I mean, what’s the big fuss over anyway? When the daring underpants raid unravelled, news stations worldwide were reporting the plain and simple facts – that some Nigerian radical had tried and failed to blow himself (and others) up on Christmas Day. In the UK though, our newspapers had to point out his time at UCL as if that fact was somehow related, almost as if he was radicalised during his time in the UK. Once again, freedom of speech in universities came under fire, if but briefly, even though universities quite simply don’t create extremists. It’s ridiculous to say that Cambridge is somehow responsible for Nick Griffin or that David Irving, who wrote for Felix while at Imperial, was radicalised during his time here. However, we cannot possibly ignore the fact that a graduate engineer has failed to blow himself up. I mean, what kind of a graduate engineer cannot even blow himself up? How can we possibly continue to advertise our world class education? I believe an immediate enquiry should be made into the academic standards of UCL.

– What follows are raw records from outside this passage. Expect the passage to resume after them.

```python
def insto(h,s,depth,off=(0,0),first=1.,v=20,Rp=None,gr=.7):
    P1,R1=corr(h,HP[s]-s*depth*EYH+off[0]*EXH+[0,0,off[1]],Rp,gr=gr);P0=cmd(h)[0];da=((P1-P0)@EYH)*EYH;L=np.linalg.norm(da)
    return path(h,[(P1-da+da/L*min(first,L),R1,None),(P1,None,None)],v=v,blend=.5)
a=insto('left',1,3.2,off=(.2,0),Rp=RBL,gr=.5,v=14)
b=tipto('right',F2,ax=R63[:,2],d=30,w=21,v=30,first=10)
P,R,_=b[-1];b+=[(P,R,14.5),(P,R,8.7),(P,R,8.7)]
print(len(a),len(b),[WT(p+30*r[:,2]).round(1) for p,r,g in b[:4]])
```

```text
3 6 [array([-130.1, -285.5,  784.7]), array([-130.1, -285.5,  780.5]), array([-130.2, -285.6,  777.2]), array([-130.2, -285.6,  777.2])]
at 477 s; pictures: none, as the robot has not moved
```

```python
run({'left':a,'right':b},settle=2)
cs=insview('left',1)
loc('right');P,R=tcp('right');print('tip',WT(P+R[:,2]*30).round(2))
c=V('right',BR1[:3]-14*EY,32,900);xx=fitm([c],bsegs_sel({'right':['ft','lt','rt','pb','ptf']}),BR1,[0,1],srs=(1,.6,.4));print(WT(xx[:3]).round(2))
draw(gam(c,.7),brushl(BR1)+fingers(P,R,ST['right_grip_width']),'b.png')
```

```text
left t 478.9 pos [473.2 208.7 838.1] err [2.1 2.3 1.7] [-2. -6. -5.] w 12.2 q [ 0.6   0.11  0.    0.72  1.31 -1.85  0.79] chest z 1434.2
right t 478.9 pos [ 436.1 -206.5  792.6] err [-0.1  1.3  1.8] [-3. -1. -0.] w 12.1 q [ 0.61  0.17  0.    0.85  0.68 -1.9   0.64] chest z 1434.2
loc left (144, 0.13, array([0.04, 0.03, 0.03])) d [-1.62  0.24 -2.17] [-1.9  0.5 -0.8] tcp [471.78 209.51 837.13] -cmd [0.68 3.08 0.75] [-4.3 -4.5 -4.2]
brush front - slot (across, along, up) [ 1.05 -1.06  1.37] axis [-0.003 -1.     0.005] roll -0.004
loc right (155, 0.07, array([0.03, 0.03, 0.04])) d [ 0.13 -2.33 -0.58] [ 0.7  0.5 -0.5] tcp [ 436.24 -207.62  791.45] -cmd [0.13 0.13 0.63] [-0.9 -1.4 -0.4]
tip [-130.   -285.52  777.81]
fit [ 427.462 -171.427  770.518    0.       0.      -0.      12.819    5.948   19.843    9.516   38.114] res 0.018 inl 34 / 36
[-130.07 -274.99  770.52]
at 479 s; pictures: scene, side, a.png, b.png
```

Coming back to the full body scanners I mentioned earlier, well, there have now been some pretty pointless attacks on this technology on the grounds that it is now a threat to child rights. The images can apparently be classed as child pornography so everyone under the age of 18 cannot be scanned on this legal technicality. As I see it, government is going to find a way around this. As an added bonus, the hysteria of the child protection agencies, in pointing this out, have just possibly rather ironically encouraged child perverts to queue up for these jobs at airports – getting their rocks off on these images. So, the safety of our children has just been further compromised. I mean, don’t get me wrong, I’m very much against these new scanners anyway because I feel they’re a pointless waste of money to placate irrational public fears. If you’re too much of a paranoid grapefruit to fly because of those laughable terrorists, then by all means leave the skies to those with enough backbone and self-respect to say no to the ridiculous measures taken in the name of anti-terrorism.
My point is that the attack on body scanners on the basis of some kind of a pervert charter is quite frankly silly. Child protection groups seem concerned that a child’s genitalia will show up in these full body scans. How erotic… Why are they not equally concerned if some kid turns up in A&E and has to get an x-ray of that region because some other kid has kicked him in the balls in the playground during break time? Surely it’s all about how the images are used – I mean, if you browse through a catalogue of kids swimsuits, that’s fine but if you have a scrapbook of thousands of images of kids in swimsuits, then I wouldn’t be surprised if you were prosecuted for being a weirdo. Isn’t it time that we stood up to these terrorists instead of overreacting? What the hell happened to British backbone, or are we still going to run to mummy every time a nasty man in a beard attempts another inept attack?